Gold outlook: XAU/USD pauses for breather
March 26, 2025 11:53Until the last few days, gold had been on a tear, smashing records and surging past the $3,000 mark last week, fuelled by strong safe-haven demand and persistent central bank buying. After easing slightly at the end of last week, gold has struggled to find renewed bullish momentum so far this week. Is that a sign of things to come or will gold find even more buying interest even at these levels? So far, the bullish trend remains intact, keeping the gold outlook positive. But there are a few factors worth considering which could undermine the rally.
Gold outlook: What factors can bring gold prices lower?
Fundamentally, there are several potential headwinds that could undermine the gold outlook – none of which have played out so far. For example, if geopolitical tensions ease—think Trump’s promises to resolve conflicts in Ukraine and Gaza—then it can be assumed that safe-haven demand for gold could fade. Additionally, high prices might motivate miners to ramp up supply, although that’s another big assumption as supply adjustments are not always easy to achieve. Meanwhile, elevated prices could also temper central bank appetite for further purchases. Another factor to watch: US equities. If stock markets stabilize or extend the recent recovery, some investors may rotate out of gold and back into risk assets.
Can be a long wait until core PCE price index
In the short term, gold’s path will likely hinge on the direction of US dollar and upcoming economic data, in particular, Friday’s release of the Fed’s preferred inflation gauge—the core PCE Price Index.
Recent inflation data have been mixed. Softer-than-expected CPI and RPI prints earlier this month clashed with the University of Michigan survey, which flagged rising inflation expectations. Jerome Powell has tried to soothe markets by pointing out that long-term expectations remain anchored, but uncertainty lingers. Markets are bracing for a potential +0.3% month-on-month increase in core PCE. The actual reading could be different, which could influence gold’s next move through its impact on the dollar and rate expectations.
Technical gold outlook: bulls still in control (for now)
Source: TradingView.com
Technically, the price of gold looks stretched on the long-term time frames, and a correction might be overdue. On the daily time frame, while gold’s rally may be losing steam, it still remains in the “buy-the-dip” mode. The key question is: has it dipped deep enough to lure the bulls to step in again?
Gold’s trend on the daily time frame remains firmly bullish until the chart tell us otherwise. With that in mind, it is worth keeping a close eye on support levels for trading opportunities.

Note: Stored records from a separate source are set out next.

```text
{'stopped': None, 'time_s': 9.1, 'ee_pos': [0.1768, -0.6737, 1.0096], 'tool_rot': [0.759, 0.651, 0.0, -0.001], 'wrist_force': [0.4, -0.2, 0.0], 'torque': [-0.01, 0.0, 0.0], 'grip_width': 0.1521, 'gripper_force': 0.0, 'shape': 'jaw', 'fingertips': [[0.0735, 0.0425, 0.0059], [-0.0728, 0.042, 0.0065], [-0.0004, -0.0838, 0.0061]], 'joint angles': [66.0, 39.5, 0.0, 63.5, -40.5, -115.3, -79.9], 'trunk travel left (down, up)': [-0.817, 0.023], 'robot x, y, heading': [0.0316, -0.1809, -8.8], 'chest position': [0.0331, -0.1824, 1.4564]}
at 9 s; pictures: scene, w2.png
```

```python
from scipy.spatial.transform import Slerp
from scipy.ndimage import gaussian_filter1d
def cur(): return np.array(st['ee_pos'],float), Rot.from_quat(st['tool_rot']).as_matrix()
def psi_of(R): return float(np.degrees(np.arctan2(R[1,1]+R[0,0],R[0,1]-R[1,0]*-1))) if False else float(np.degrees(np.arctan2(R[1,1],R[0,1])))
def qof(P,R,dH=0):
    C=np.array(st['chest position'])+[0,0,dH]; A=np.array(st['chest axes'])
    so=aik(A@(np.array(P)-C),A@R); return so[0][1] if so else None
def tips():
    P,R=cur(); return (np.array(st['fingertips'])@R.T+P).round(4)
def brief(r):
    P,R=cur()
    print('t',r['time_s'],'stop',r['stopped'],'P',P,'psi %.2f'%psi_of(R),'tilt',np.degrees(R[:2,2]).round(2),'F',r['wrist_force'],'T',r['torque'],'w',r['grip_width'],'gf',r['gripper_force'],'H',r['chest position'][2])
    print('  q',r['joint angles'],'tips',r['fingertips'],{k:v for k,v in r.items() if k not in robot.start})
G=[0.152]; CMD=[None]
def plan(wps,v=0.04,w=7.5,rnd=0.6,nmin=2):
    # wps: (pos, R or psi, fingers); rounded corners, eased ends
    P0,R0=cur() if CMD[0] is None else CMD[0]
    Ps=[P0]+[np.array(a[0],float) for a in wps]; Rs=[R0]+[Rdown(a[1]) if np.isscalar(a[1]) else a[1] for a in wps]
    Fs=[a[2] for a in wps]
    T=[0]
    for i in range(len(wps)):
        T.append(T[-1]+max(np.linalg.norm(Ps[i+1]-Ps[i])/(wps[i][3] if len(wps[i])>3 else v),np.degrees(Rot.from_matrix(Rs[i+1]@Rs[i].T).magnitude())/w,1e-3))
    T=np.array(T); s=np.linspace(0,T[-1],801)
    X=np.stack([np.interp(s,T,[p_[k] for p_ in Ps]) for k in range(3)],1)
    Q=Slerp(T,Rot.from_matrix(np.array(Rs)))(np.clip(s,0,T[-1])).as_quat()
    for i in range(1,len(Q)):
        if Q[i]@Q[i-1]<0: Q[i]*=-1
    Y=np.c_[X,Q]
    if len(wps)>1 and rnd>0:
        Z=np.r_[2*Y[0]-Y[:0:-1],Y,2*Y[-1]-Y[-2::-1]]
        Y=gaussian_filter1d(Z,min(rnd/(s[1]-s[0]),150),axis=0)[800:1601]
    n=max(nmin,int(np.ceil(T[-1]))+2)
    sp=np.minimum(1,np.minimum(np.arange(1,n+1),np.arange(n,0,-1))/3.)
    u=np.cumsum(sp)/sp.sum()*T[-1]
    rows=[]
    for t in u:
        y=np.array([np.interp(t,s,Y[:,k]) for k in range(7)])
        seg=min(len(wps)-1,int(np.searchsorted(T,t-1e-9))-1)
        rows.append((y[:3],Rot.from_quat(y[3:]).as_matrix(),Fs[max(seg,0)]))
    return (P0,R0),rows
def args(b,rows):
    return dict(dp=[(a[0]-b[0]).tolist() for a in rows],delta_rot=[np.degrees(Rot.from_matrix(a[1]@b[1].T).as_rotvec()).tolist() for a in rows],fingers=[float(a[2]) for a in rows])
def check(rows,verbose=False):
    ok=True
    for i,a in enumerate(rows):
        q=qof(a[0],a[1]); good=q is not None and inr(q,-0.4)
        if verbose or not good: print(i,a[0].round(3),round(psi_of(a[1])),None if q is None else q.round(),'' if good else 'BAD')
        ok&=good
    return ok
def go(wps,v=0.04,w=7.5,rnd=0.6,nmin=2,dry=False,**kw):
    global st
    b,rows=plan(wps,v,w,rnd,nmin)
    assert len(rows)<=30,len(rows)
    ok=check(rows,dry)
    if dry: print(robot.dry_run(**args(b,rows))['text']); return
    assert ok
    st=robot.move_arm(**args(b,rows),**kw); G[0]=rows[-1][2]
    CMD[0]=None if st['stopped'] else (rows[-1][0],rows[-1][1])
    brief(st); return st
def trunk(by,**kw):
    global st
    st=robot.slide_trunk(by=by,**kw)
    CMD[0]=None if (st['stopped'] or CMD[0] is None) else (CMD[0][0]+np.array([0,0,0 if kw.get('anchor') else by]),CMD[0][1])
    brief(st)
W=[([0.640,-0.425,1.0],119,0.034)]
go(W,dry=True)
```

- $3,000: This psychologically significant level held firm on Friday’s retest, confirming bullish control. A break below could trigger long liquidations until prices potentially reach…
- $2,930-$2,956: This zone, the former breakout area, also aligns with the 21-day exponential moving average and trendline support.
For now, gold has encountered resistance at the $3,032-$3,043 Fibonacci extension zone, where the 161.8% and 200% extensions of two prices swings converge (see chart). While prices did briefly hit a new high of $3,057 last week, the metal closed the week below that Fibonacci pocket, suggesting short-term momentum has softened.
Gold outlook long-term overbought signals need to be addressed
Gold’s longer-term charts are flashing overbought warnings. The monthly RSI, for example, has stayed above 70 since April 2024 and recently touched 80, a level that has historically led to pullbacks. Similar patterns were seen at major peaks during 2011 and the pandemic era. The weekly RSI near 75 adds to the cautionary tone.
While this doesn’t guarantee an imminent reversal, the conditions are ripe for some consolidation or a healthy correction before the next leg higher.